Color-Tunable Room-Temperature Phosphorescence from Non-Aromatic-Polymer-Involved Charge Transfer

Ningyan Li  1 Xipeng Yang  1 Binbin Wang  1 Panyi Chen  1 Yixian Ma  1 Qianqian Zhang  1 Yiyao Huang  1 Yan Zhang  1 Shaoyu Lü  1
Affiliations

Color-Tunable Room-Temperature Phosphorescence from Non-Aromatic-Polymer-Involved Charge Transfer

Ningyan Li et al. Adv Sci (Weinh). 2024 Aug.

Abstract

Polymeric room-temperature phosphorescence (RTP) materials especially multicolor RTP systems hold great promise in concrete applications. A key feature in these applications is a triplet charge transfer transition. Aromatic electron donors and electron acceptors are often essential to ensure persistent RTP. There is much interest in fabricating non-aromatic charge-transfer-mediated RTP materials and it still remains a formidable challenge to achieve color-tunable RTP via charge transfer. Herein, a charge-transfer-mediated RTP material by embedding quinoline derivatives within a non-aromatic polymer matrix such as polyacrylamide (PAM) or polyvinyl alcohol (PVA) is developed. Through-space charge transfer (TSCT) is achieved upon alkali- or heat treatment to realize a long phosphorescence lifetime of up to 629.90 ms, high phosphorescence quantum yield of up to 20.51%, and a green-to-blue afterglow for more than 20 s at room temperature.

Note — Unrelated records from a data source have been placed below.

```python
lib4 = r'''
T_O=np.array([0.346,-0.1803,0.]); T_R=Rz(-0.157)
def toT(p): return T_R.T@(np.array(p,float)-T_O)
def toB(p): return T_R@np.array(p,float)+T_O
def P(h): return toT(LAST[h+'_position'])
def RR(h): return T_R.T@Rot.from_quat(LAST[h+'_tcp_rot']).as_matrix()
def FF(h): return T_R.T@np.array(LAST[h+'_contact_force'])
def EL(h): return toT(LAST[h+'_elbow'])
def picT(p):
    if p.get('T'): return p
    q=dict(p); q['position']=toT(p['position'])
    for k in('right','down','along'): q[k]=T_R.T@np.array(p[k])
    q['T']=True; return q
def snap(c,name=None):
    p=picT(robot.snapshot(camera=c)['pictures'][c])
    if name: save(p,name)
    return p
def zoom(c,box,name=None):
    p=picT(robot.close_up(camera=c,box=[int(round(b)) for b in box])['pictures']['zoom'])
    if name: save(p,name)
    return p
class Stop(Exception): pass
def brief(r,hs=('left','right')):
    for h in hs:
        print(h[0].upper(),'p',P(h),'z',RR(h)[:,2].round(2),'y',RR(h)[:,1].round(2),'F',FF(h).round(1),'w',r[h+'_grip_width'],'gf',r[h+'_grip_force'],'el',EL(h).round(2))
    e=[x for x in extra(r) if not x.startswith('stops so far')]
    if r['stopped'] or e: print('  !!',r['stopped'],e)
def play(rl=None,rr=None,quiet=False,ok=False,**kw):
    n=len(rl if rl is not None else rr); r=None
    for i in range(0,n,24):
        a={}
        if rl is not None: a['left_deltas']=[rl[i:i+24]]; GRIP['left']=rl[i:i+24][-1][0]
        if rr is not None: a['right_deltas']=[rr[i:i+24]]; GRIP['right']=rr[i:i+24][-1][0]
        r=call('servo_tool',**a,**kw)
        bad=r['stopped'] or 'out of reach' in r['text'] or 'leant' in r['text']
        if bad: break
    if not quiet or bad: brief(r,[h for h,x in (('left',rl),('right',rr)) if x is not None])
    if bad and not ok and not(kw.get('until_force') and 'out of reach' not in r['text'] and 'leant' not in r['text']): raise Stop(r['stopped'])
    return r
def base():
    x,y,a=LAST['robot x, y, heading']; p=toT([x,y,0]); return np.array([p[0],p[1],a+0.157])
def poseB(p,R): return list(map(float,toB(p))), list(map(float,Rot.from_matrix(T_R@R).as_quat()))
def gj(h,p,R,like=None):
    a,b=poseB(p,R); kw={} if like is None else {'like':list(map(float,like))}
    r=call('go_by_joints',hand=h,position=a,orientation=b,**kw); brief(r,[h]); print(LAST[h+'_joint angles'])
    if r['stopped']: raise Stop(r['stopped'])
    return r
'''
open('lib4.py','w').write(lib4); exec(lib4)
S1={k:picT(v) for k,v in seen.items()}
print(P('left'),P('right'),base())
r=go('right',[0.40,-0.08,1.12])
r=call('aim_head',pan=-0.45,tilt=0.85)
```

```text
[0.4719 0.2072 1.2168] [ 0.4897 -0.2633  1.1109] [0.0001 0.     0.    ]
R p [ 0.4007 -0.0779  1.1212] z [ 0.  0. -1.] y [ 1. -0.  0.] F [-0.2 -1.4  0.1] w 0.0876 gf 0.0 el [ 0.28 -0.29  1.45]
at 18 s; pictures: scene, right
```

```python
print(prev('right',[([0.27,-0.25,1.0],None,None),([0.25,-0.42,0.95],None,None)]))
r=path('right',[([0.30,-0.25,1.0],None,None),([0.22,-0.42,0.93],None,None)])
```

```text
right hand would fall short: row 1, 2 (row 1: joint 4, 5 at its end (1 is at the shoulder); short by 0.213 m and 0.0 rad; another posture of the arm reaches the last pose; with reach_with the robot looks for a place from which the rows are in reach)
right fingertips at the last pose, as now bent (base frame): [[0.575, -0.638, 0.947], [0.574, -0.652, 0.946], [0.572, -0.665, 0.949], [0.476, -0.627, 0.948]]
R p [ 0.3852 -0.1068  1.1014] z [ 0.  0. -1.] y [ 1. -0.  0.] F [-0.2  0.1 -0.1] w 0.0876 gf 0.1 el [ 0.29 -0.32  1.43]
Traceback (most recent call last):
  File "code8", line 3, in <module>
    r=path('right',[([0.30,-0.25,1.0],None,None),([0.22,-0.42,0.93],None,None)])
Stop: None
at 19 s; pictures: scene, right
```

This color-tunable RTP emerges from a nonaromatic polymer to single phosphor charge transfer that has rarely been reported before. This finding suggests that an effective and simple approach can deliver new color-tunable RTP materials for applications including multicolor display, information encryption, and gas detection.

Keywords: charge transfer; color‐tunable; non‐aromatic polymer; quinoline zwitterion; room‐temperature phosphorescence.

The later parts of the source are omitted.